Devizes Town Defences
Has been described as a Certain Urban Defence
There are no visible remains
Name | Devizes Town Defences |
Alternative Names | Vyes |
Historic Country | Wiltshire |
Modern Authority | Wiltshire |
1974 Authority | Wiltshire |
Civil Parish | Devizes |
Site of Devizes town ditch, which consisted originally of a rampart with outer ditch, the latter having been filled in 1538. Three gates are known to have existed. None of these features are extant. (PastScape)

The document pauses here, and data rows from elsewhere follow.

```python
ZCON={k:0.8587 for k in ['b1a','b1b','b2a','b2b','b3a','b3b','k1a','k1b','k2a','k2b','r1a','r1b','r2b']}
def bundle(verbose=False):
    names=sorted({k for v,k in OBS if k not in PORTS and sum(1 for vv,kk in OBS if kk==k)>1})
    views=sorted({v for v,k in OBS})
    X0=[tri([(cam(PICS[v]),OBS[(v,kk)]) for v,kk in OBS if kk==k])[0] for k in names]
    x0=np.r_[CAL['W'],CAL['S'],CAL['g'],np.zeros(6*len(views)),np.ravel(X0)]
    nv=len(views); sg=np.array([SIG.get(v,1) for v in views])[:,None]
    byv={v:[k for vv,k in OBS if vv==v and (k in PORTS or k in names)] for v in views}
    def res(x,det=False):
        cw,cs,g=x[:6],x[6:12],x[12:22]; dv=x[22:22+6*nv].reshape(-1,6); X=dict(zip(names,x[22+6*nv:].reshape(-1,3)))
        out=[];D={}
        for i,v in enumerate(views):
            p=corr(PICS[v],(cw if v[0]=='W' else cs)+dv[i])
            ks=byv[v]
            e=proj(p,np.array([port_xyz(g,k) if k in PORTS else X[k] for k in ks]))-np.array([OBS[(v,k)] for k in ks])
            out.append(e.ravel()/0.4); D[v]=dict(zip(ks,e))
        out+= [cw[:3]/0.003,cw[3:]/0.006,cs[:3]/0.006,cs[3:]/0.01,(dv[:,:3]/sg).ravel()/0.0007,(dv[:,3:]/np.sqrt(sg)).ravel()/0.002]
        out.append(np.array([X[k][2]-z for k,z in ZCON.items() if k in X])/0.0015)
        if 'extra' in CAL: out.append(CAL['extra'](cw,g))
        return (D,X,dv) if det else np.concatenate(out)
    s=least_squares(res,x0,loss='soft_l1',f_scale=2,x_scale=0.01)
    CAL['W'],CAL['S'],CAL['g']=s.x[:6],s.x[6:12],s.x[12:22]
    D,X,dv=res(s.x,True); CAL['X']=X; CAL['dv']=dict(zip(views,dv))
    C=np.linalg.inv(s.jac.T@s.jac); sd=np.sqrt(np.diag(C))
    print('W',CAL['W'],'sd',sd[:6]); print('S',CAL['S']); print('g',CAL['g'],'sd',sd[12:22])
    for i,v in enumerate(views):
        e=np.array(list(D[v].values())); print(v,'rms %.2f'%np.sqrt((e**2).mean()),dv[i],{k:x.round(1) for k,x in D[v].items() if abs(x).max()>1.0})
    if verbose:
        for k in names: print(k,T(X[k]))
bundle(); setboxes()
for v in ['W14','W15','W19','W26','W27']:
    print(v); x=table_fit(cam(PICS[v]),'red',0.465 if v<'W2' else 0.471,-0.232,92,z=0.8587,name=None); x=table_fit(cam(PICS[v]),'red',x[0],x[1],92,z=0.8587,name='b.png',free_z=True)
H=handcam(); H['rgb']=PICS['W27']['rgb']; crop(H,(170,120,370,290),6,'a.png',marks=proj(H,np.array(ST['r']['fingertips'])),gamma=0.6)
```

The course of the two town ditches has aroused some local speculation. (The argument about the course of these ditches advanced by H. G. Barry in Devizes and Wilts. Gaz. 21 Mar., 4 Apr. 1895 is in general here accepted. The inner one was visible in the late 19th cent. from the N. arm of Station Rd.: ibid. 29 Nov. 1894. It was also visible behind no. 40 Mrkt. Pl. in 1955 (Ruth Pierce Panels, n.d. priv. print.) but not behind Lloyds Bank, close by, in 1970 (ex inf. Mr. R. E. Sandell). Its course beside Hillworth Rd. was observed during excavations in 1944: W.A.M. li. 40.) The inner one originally bounded the outer bailey of the castle. Beside it there was in places a pathway, called Perambulation Walk in 1808 and Procession Walk in 1836. On the inner side of the outer ditch within the urban area, there is said to have been a bank, formed of soil dug from the ditch and surmounted by a stockade, doubtless the 'town walls' as they were grandiloquently called in 1642. Beneath the bank was a pathway, similar to the foregoing, which had been formed by 1724, if not by 1563. Some vestiges remained in 1832 when a broad elm-flanked promenade, running between St. Mary's churchyard and Commercial Road, enabled walkers to breathe the 'pure air' from Roundway Hill. The stretch from Sidmouth Street to Hare and Hounds Court was called Procession Walk in 1779 and 1792. Further to the south-east it was called Keeper's Walk in 1832. At the point where the ditch passed through the gasworks it was 7 ft. deep, 25 ft. wide at the top, and 4 ft. wide at the bottom.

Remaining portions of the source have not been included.